El amigo y el colaborador

S

egún Stephen Leacock “escribir no es difícil. Se toma papel y lápiz, se sienta uno y va anotando lo que se le ocurra. Escribir es fácil… lo difícil es el ingenio…”.

Es cierto. Sin ingenio es muy difícil lograr la facilidad de escribir. Así me ocurre al enfrentarme, ¡otra vez, Dios mío!, tantas en tan poco tiempo, con el tema que más temo: la muerte de un colaborador excelente que a un mismo tiempo fue un verdadero amigo del alma.

Durante el velorio y los funerales de Alfonso Castillo Gómez fueron muchas, muchísimas las personas que se acercaron a nosotros para expresarnos sus condolencias por la desaparición de una de las grandes columnas que durante muchos años sostuvo y acrecentó el prestigio de “El Espectador”. Luego estamos recibiendo un gran plebiscito —como ocurrió cuando el año pasado despareció de esta tierra mortal una gran trilogía de “El Espectador”, Gabriel Cano, Lucas Caballero, Klim, Inés de Montaña— de solidaridad por la muerte de Alfonso.
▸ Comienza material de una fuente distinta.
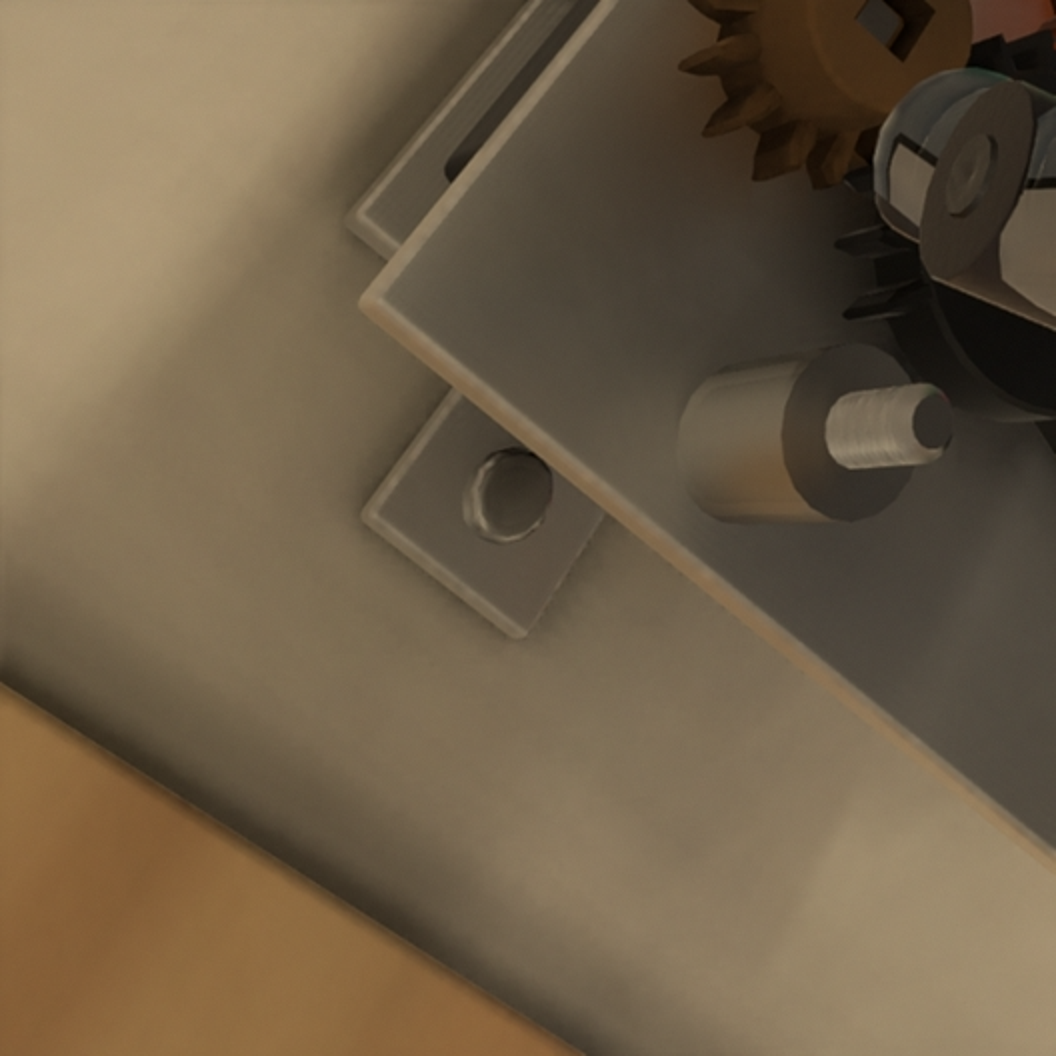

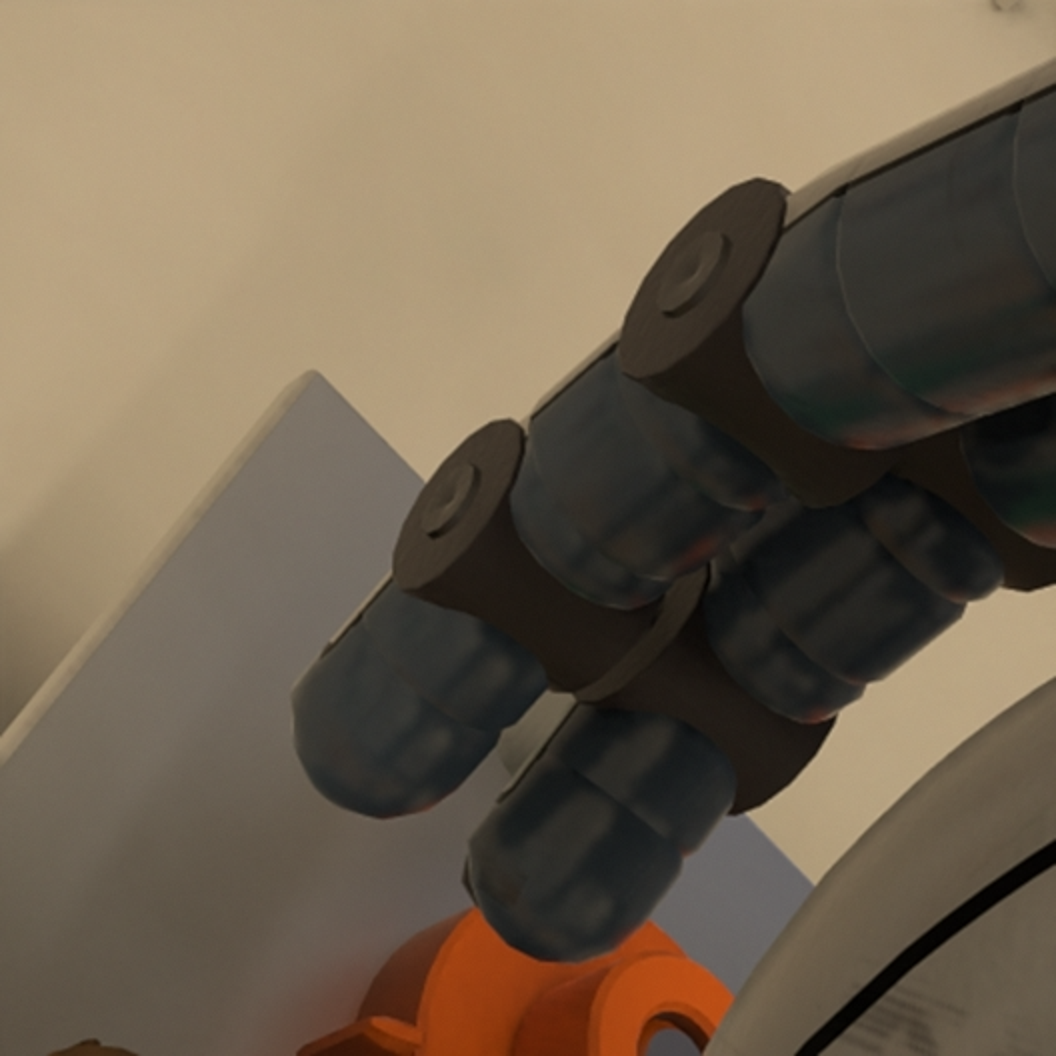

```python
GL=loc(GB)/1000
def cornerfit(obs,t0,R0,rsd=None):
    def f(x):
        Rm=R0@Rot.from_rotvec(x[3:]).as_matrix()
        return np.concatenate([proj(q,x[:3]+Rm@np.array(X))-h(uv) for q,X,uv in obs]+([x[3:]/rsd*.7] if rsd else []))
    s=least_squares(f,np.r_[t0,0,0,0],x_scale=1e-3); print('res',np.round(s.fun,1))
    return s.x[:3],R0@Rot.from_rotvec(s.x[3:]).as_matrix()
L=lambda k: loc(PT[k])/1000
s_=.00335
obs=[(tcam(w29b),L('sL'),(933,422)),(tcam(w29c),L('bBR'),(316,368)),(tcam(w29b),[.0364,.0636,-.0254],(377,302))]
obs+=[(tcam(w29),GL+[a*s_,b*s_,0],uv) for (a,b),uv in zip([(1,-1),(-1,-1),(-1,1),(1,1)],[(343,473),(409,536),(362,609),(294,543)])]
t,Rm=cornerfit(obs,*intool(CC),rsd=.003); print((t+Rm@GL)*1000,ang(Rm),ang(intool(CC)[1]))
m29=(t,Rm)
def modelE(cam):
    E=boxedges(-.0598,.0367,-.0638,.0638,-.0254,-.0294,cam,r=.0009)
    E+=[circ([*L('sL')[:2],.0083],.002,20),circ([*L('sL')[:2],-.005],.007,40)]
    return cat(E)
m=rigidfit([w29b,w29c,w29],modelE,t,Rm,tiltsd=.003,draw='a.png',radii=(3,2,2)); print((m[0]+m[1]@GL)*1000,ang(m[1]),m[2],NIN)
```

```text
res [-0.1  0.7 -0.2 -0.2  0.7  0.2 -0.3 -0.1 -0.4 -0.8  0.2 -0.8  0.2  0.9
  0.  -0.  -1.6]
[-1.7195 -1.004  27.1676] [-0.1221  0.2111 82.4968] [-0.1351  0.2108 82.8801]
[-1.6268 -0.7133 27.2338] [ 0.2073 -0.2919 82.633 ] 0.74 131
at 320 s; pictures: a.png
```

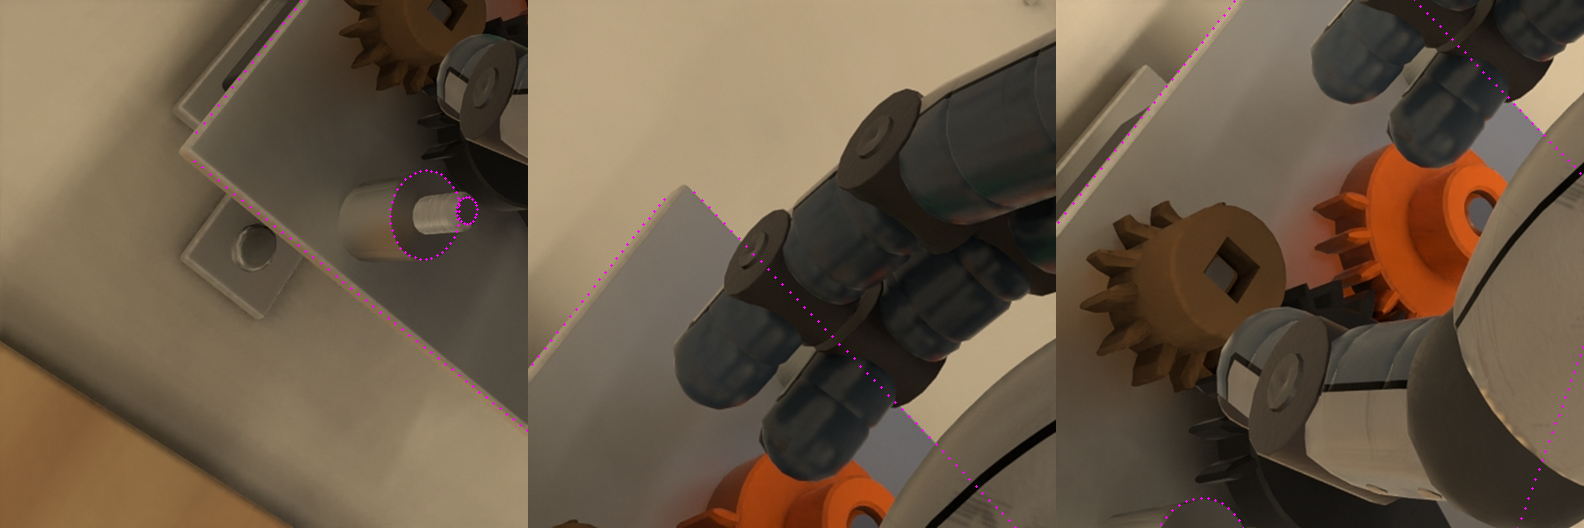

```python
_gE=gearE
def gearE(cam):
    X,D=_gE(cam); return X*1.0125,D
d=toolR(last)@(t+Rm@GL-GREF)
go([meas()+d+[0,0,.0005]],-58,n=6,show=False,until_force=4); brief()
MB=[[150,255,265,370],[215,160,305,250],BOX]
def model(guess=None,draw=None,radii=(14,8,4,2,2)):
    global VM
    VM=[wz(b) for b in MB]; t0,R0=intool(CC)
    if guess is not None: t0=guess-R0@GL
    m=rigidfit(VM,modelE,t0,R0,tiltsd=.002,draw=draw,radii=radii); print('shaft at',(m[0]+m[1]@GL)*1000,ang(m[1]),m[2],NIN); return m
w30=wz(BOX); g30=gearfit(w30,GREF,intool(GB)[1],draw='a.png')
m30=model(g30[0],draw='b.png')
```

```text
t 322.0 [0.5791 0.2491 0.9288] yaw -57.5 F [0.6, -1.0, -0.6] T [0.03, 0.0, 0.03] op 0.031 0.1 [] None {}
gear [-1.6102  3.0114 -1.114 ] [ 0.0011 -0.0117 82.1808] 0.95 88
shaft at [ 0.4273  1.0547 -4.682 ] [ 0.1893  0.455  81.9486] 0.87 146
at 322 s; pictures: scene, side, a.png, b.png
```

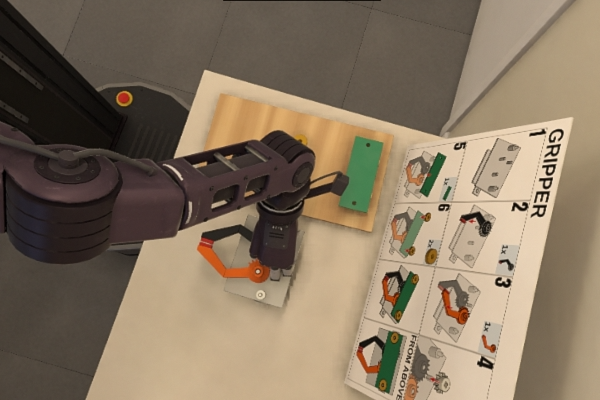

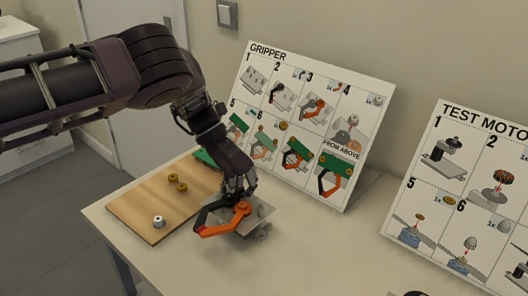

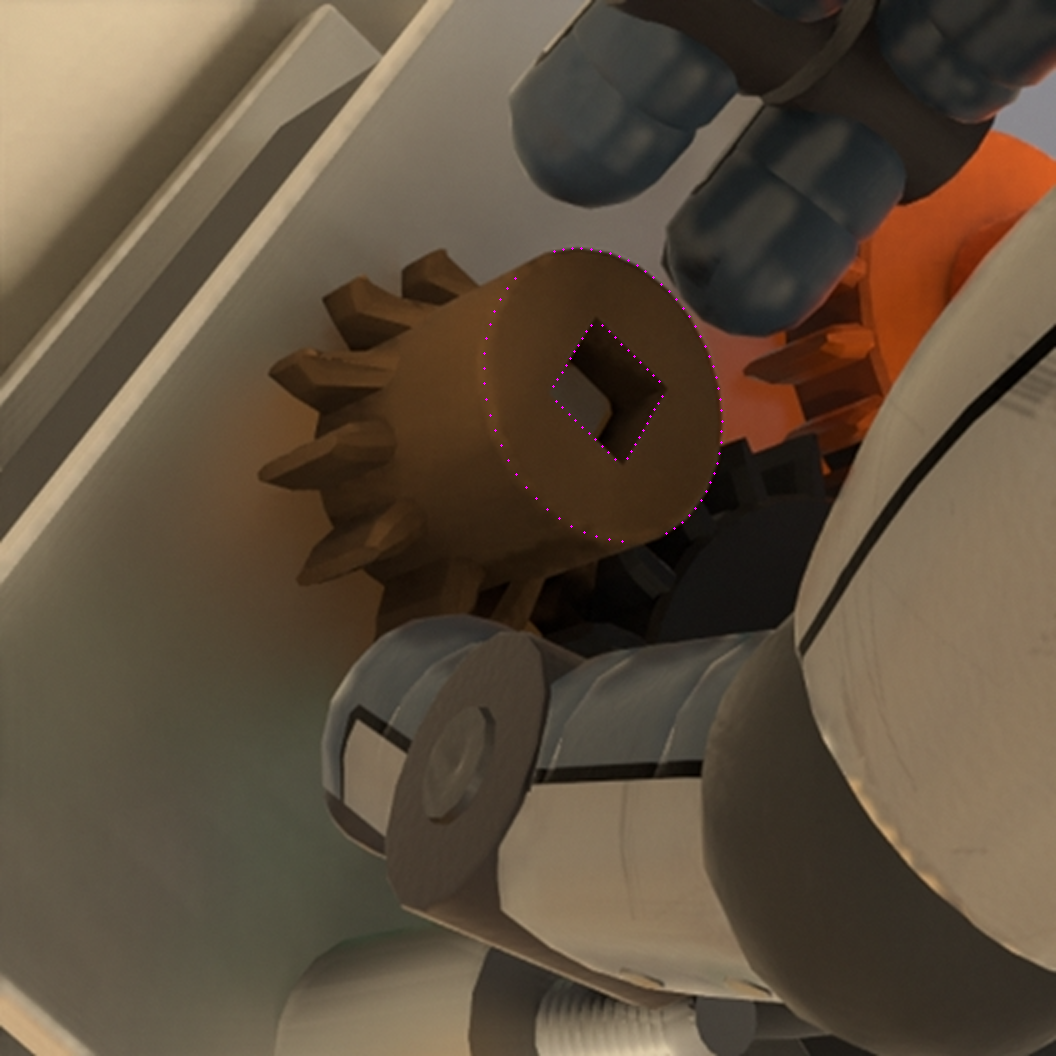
La mayoría de esos mensajes exaltan su notable calidad de columnista, su excelente obra de humorista, difícilmente superable, sus cualidades humanas, todo eso y muchos más ingredientes colocados dentro de una “coctelera” de la cual surge la figura de este hombre grande —en todos los sentidos— para quien ciertamente escribir no sólo era fácil sino que, por tener innato el ingenio en su inteligencia, podía superar la verdadera dificultad de escribir.

 

Al agradecer todas esas expresiones que tienen qué ver con “El Espectador”, que una vez más padece la orfandad en que lo sumen quienes llamados por la muerte dejan su pluma silenciada, sentimos de cierta manera una rara reacción, por que no se suela tomar, en su exacta medida, el dolor que más nos aflige con la muerte de Alfonso Castillo Gómez: la pérdida irreparable de un amigo de tantos años, de varias décadas, en realidad un amigo sin par. Es que así como nos duele ver a “El Espectador” en la orfandad en que lo deja Alfonso Castillo Gómez, al no enviar como lo hizo por más de treinta años el pan de cada día de sus cuartillas pulcramente escritas, pero acaso más nos duele saber que ya no podremos encontrarnos de nuevo, amigo y amigo, en tertulias interminables o en rápidas charlas telefónicas, en solemnes sesiones protocolarias, en la intimidad de su hogar o de mi hogar.

 

Es que treinta años y algo más de conocer y compartir con Alfonso Castillo Gómez los buenos momentos o los malos momentos —que solían estos últimos dejar de serlo gracias a su chispa siempre encendida de su inteligencia, de su ingenio y de su humor— no pueden pasar en vano sino dejando una huella indeleble e imborrable de lo que es una verdadera amistad sin compromisos, sin hipotecas, sin gabelas, amistad verdaderamente pura.

 

*

Por eso resulta —me resulta—tan difícil escribir sobre Castillo Gómez cuando sobre otros temas se me hace tan fácil escribir. Y es porque verdaderamente padezco del ingenio capaz de convertir una nota necrológica en un apunte de ingenio que sería, ciertamente, el que le encantaría a Alfonso Castillo Gómez que se escribiera sobre él. Todos hemos incurrido —y yo estoy incurriendo—en algunos lugares comunes que sin embargo cuadran perfectamente en el elogio merecido de Alfonso Castillo Gómez. Se han escrito comentarios, notas, crónicas, mensajes desde el día de su muerte, en los que se expresan, exaltan, bella y sinceramente, todas las cualidades intelectuales y humanas de A.C.G. Pero, por lo general, con muy rara excepción, todos nos dejamos llevar por el dolor cuando a Alfonso le gustaría que permaneciera una sonrisa en los labios de todos los que lo elogian.

 

Por eso no me sorprendí, ciertamente, de que en la sala de velaciones en las mismas honras fúnebres, en el viaje hasta la última morada, a su alrededor, se escucharan más risas que llantos. Sencillamente es que verbalmente cada quien tenía su anécdota de Castillo Gómez qué contar, y cada anécdota de Castillo Gómez no podía contener tristeza sino alegría. Después de muerto seguía haciendo reír a los amigos y a los parientes en la más triste de las circunstancias. ¡Qué bello morir así! Espontáneamente se le esteba construyendo un monumento cimentado con una sabia y maravillosa mezcla, la de su propia inventiva, de su ingenio y de su humor.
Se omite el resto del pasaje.